Our brain is an intricate network of neurochemicals, some of which communicate directly with each other while some others spectate until prompted to carry out a function. Imbalance in or dysfunction of these chemicals often triggers onset of mental illness, and therapeutics are designed to manipulate this brain—or neurochemical—activity. It is thus striking that we still have an incredibly limited understanding of how chemistry appears within the brain; we are developing drugs for something we know so little about! Dr. Jacob Hooker, Associate Professor of Radiology at Harvard Medical School, Associate Neuroscientist at Massachusetts General Hospital, and Director of Radiochemistry at the Martinos Center for Biomedical Imaging, develops imaging tools to non-invasively probe the living human brain at the molecular level during stimulation, at rest, and through drug manipulation. By creating novel techniques to enable data-rich, accessible imaging studies using positron emission tomography (PET) and magnetic resonance (MR), Dr. Hooker hopes to elucidate the molecules involved in healthy and diseased states of the brain and tissue.
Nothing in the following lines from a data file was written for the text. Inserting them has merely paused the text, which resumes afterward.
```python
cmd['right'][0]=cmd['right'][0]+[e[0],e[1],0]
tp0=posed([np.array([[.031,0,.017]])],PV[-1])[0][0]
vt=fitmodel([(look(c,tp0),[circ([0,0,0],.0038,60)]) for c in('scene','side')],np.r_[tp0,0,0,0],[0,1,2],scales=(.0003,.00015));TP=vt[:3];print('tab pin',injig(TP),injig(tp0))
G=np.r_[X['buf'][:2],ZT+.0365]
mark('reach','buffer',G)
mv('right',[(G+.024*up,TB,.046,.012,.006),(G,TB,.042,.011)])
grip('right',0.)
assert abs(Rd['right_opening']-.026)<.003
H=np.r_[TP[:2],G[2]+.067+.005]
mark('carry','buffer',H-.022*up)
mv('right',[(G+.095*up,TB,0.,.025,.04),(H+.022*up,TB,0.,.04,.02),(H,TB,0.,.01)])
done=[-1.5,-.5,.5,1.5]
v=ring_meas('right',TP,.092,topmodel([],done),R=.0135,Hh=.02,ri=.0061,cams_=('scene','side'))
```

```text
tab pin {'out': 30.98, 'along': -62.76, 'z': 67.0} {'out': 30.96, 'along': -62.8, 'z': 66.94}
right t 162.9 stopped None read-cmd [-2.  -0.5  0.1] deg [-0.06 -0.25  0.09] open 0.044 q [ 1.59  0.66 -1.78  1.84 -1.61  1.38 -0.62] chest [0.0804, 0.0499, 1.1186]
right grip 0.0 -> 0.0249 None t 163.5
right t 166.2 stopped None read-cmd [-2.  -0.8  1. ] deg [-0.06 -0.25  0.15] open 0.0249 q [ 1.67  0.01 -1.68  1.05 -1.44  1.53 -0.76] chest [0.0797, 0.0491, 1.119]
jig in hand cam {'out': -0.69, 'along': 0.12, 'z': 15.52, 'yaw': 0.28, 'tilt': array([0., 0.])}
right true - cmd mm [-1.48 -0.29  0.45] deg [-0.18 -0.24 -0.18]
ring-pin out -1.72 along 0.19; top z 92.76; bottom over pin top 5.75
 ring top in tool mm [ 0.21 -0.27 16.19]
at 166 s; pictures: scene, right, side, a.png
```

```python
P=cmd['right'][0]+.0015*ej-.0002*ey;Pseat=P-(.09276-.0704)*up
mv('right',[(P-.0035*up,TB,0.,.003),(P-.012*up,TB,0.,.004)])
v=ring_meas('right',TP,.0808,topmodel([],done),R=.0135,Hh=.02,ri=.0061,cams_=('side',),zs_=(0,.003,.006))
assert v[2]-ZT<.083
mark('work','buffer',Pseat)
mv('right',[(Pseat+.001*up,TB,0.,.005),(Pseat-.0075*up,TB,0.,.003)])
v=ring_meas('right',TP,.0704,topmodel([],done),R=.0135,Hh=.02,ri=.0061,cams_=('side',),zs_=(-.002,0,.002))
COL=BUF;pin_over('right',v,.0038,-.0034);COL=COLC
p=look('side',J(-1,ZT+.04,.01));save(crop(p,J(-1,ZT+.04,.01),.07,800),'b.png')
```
Pioneers in visualizing neurochemistry, Dr. Jacob Hooker’s inherently translational and interdisciplinary team involves a diverse group of biologists, chemists, and imaging scientists as well as collaborators in the Martinos Center for Biomedical Imaging and other academic specialists around the world. In order to understand the pathways involved in the onset and progression of disease, it is crucial to be able to see inside the living human brain to study its earlier time points and monitor development of the disease as it relates to physical symptoms over the course of a lifetime. Tool developers partnering with clinical perspectives in neurology, psychiatry for both adults and children, oncology, neurodevelopment, and radiology therefore help observe how the brains in autism, neurodegenerative disease, mental illness, and chronic pain differ from the normal healthy state. The knowledge acquired from these novel imaging tools will ultimately offer invaluable insight into improving diagnostics and identifying better therapeutic targets. 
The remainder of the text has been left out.